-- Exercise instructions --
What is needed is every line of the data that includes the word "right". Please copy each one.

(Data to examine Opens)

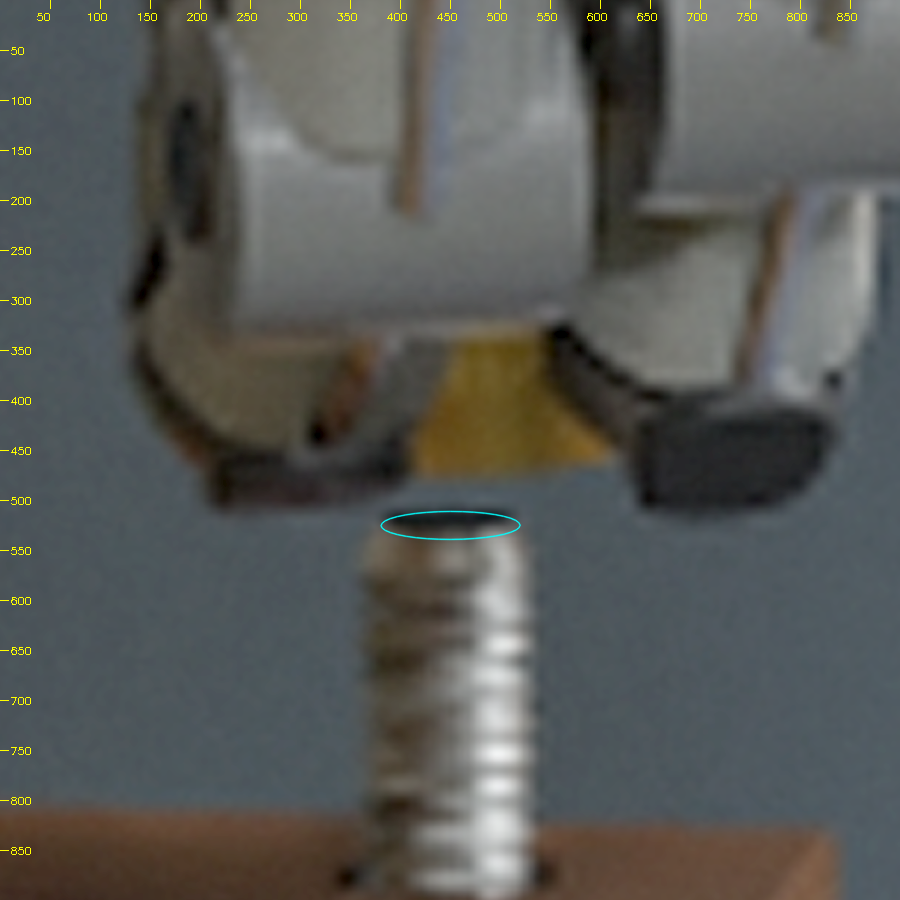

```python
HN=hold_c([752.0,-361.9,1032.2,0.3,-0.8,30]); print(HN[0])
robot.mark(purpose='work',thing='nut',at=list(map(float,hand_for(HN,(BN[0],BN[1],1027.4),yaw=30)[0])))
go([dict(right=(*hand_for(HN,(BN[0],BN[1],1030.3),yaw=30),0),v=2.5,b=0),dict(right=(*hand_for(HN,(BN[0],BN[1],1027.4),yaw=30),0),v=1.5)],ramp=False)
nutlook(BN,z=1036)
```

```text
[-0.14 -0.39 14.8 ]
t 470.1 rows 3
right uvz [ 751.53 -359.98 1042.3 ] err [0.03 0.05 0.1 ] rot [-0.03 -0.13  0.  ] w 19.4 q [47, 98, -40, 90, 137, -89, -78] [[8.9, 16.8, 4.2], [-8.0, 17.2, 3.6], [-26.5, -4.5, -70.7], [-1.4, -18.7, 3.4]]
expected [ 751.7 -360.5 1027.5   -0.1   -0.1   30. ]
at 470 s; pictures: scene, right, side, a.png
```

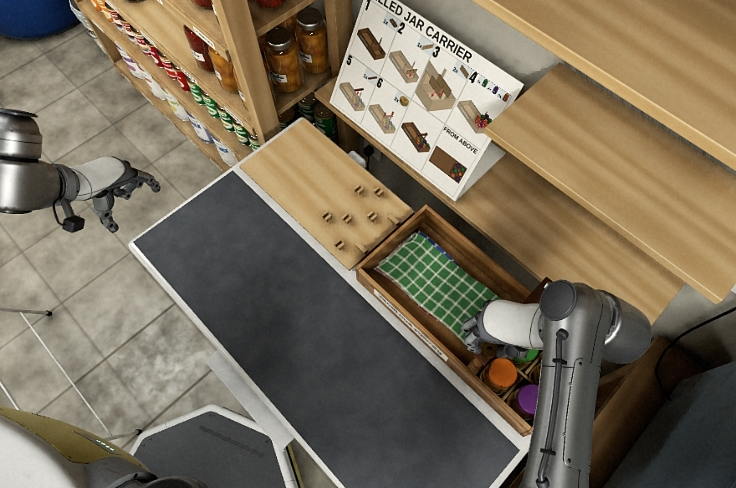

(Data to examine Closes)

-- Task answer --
go([dict(right=(*hand_for(HN,(BN[0],BN[1],1030.3),yaw=30),0),v=2.5,b=0),dict(right=(*hand_for(HN,(BN[0],BN[1],1027.4),yaw=30),0),v=1.5)],ramp=False)
right uvz [ 751.53 -359.98 1042.3 ] err [0.03 0.05 0.1 ] rot [-0.03 -0.13  0.  ] w 19.4 q [47, 98, -40, 90, 137, -89, -78] [[8.9, 16.8, 4.2], [-8.0, 17.2, 3.6], [-26.5, -4.5, -70.7], [-1.4, -18.7, 3.4]]
at 470 s; pictures: scene, right, side, a.png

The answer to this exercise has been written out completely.